No obstante, destaca que “este criterio ha sido abandonado en la actualidad“, tal como demuestran varias sentencias del Tribunal Supremo. En esta línea, manifiesta que, “a partir del cambio legislativo” previsto en las Leyes 4/2000 y 8/2000, por las que se modifica el artículo 36, “la autorización para la realización de actividades lucrativas por los extranjeros mayores de 16 años requiere que el empresario solicite la autorización correspondiente para trabajar”.

En este sentido, subraya que, de acuerdo a la modificación de la Ley Orgánica 14/2003, la carencia de la correspondiente autorización por parte del empresario, “sin perjuicio de las responsabilidades a que dé lugar, incluidas aquellas materias de Seguridad Social, no invalidará el contrato de trabajo respecto a los derechos del trabajador extranjero ni será obstáculo para la obtención de las prestaciones que pudieran corresponderle”.

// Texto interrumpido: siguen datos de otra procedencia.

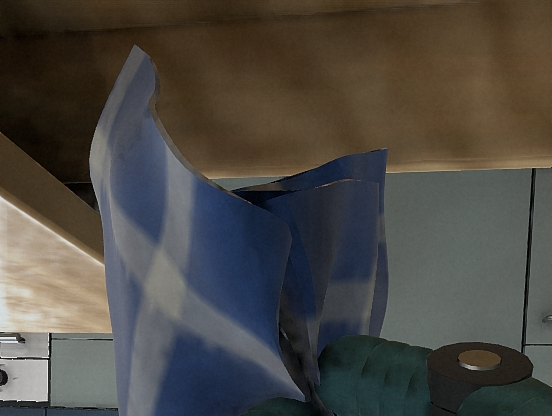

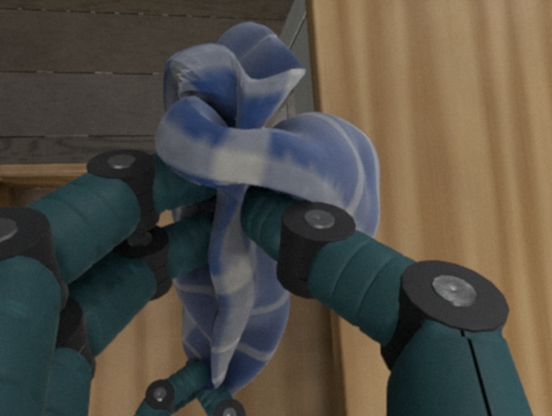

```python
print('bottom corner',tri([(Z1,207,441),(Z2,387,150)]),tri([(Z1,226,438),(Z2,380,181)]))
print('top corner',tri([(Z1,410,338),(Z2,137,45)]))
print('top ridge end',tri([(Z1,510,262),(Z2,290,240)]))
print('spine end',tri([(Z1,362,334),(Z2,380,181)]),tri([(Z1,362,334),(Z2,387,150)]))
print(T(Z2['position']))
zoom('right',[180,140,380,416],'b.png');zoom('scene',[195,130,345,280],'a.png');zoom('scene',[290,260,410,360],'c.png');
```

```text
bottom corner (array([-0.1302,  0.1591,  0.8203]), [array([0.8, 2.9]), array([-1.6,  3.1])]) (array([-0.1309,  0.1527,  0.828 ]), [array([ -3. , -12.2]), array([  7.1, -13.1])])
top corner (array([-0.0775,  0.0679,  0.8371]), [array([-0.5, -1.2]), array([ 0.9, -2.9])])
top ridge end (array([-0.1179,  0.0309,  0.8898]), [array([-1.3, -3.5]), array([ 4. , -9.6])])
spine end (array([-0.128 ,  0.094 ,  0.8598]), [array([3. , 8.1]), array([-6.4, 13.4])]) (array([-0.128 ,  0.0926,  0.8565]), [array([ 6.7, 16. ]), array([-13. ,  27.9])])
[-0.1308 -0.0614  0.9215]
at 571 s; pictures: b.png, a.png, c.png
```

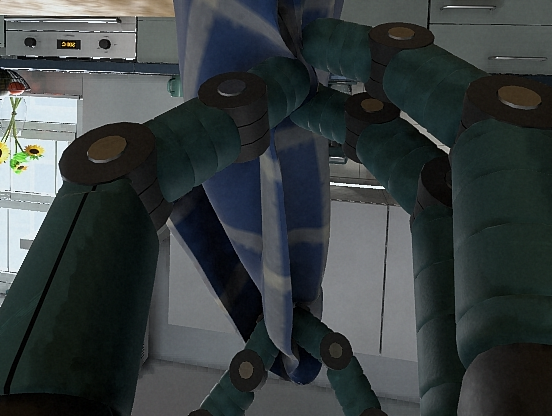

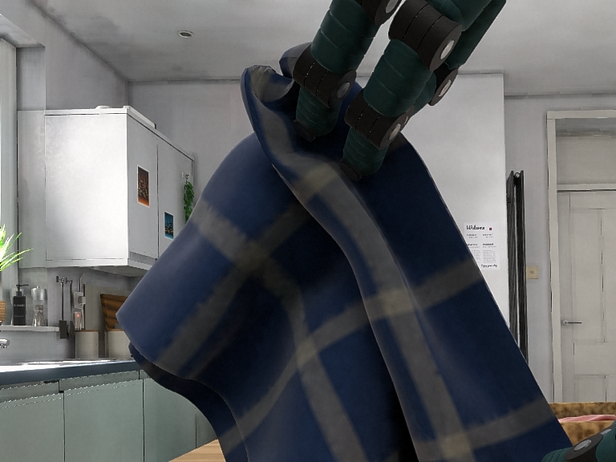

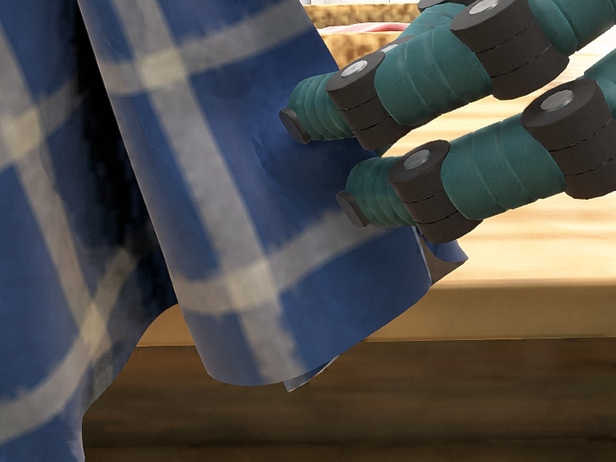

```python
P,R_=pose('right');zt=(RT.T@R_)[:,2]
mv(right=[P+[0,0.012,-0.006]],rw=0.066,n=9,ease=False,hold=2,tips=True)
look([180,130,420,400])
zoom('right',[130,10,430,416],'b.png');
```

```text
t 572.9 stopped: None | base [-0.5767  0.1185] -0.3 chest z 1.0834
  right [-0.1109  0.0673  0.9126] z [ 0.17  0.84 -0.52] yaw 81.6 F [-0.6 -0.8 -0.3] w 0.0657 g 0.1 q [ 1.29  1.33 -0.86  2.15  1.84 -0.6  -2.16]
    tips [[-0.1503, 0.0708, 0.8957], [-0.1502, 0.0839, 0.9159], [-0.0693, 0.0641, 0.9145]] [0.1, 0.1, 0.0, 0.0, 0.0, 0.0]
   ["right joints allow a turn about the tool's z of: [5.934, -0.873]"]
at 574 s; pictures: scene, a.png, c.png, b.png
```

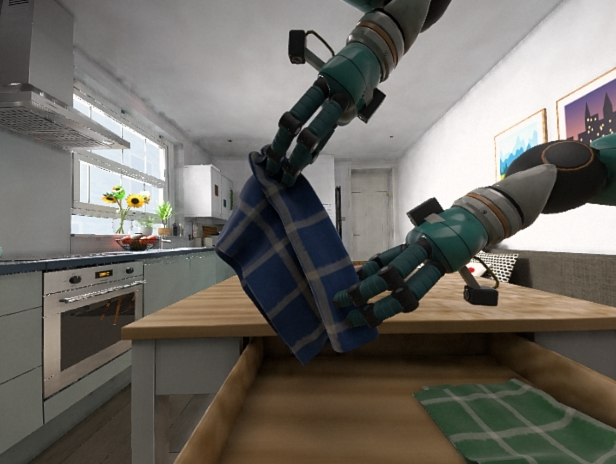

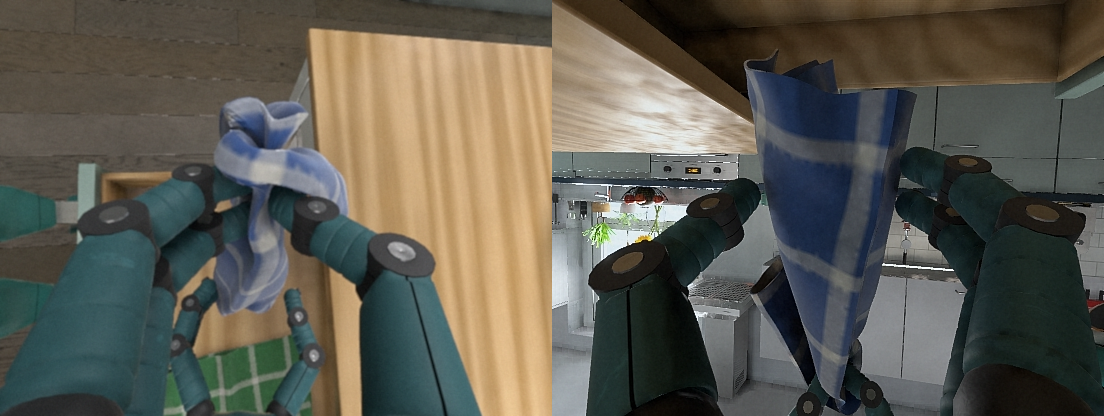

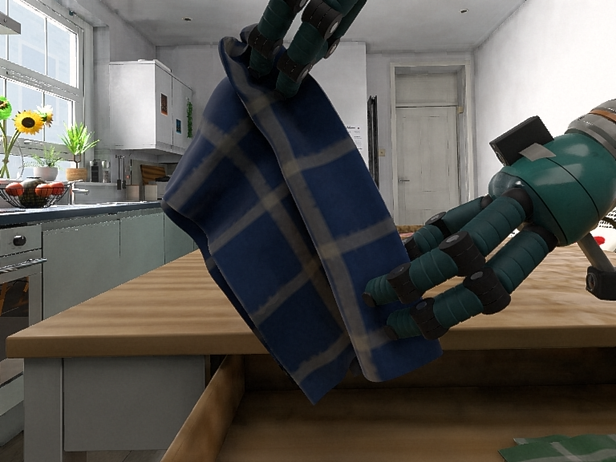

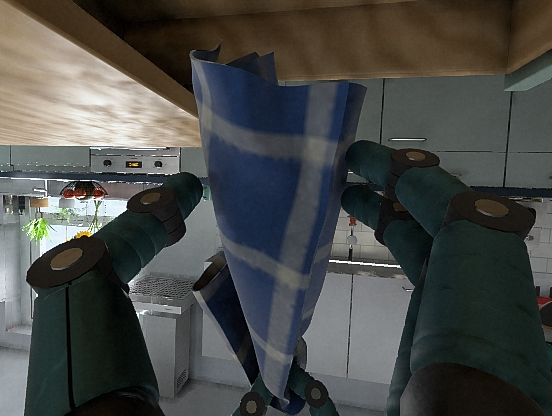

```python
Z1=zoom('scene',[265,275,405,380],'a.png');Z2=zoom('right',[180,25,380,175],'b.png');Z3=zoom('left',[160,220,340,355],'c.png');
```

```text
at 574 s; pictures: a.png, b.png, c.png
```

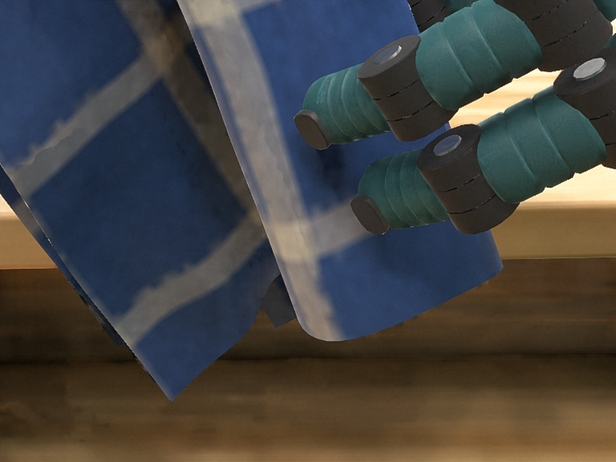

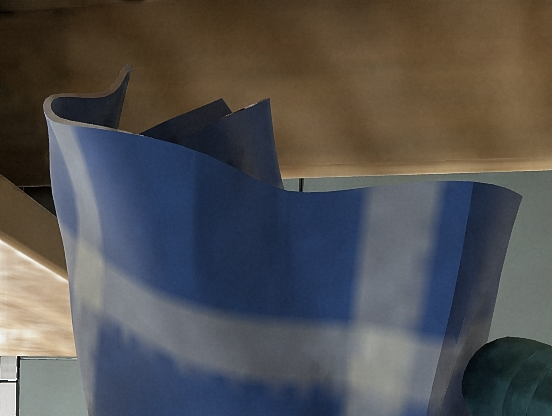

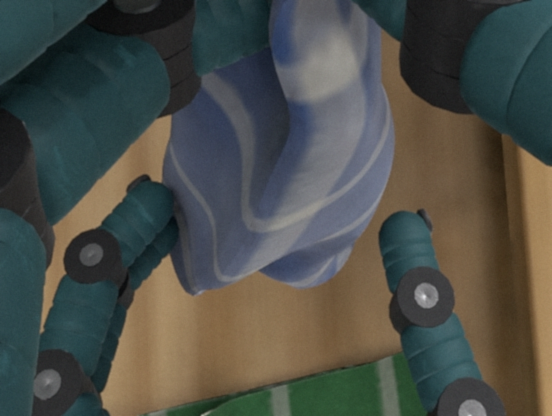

“El trabajador queda protegido en su riesgo aseguratorio, y el sistema de cobertura se extiende y se expande en la totalidad de los supuestos que contempla la Ley General de la Seguridad Social (LGSS)”

Por ello, el TSJPV afirma que “es obvio que la actual legislación” fija una extensión de la totalidad de las prestaciones de Seguridad Social a los trabajadores extranjeros, “con independencia de la falta de autorización y transmite al empleador la responsabilidad pertinente por su omisión”.

“No olvidemos que la obligación de cotizar a la Seguridad Social nace por la actividad laboral que se presta, con independencia de la posibilidad de realizar un contrato de trabajo con los permisos correspondientes”, indica.

En esta línea, considera que, “en la actualidad, no existe impedimento alguno para calificar de válido el contrato de trabajo que se otorga entre el empresario y el trabajador extranjero, carente de autorización”.

“Desde esta perspectiva, expresamente el trabajador queda protegido en su riesgo aseguratorio, y el sistema de cobertura se extiende y se expande en la totalidad de los supuestos que contempla la Ley General de la Seguridad Social (LGSS)”, dice.

La Sala de lo Social del alto Tribunal vasco declara el derecho del recurrente a percibir la prestación de desempleo durante el periodo de seis meses, con una base reguladora de 31,54 euros diarios, y establece la responsabilidad de la empresa a realizar el pago. No obstante, precisa que será el Instituto de la Seguridad Social quien anticipe la prestación.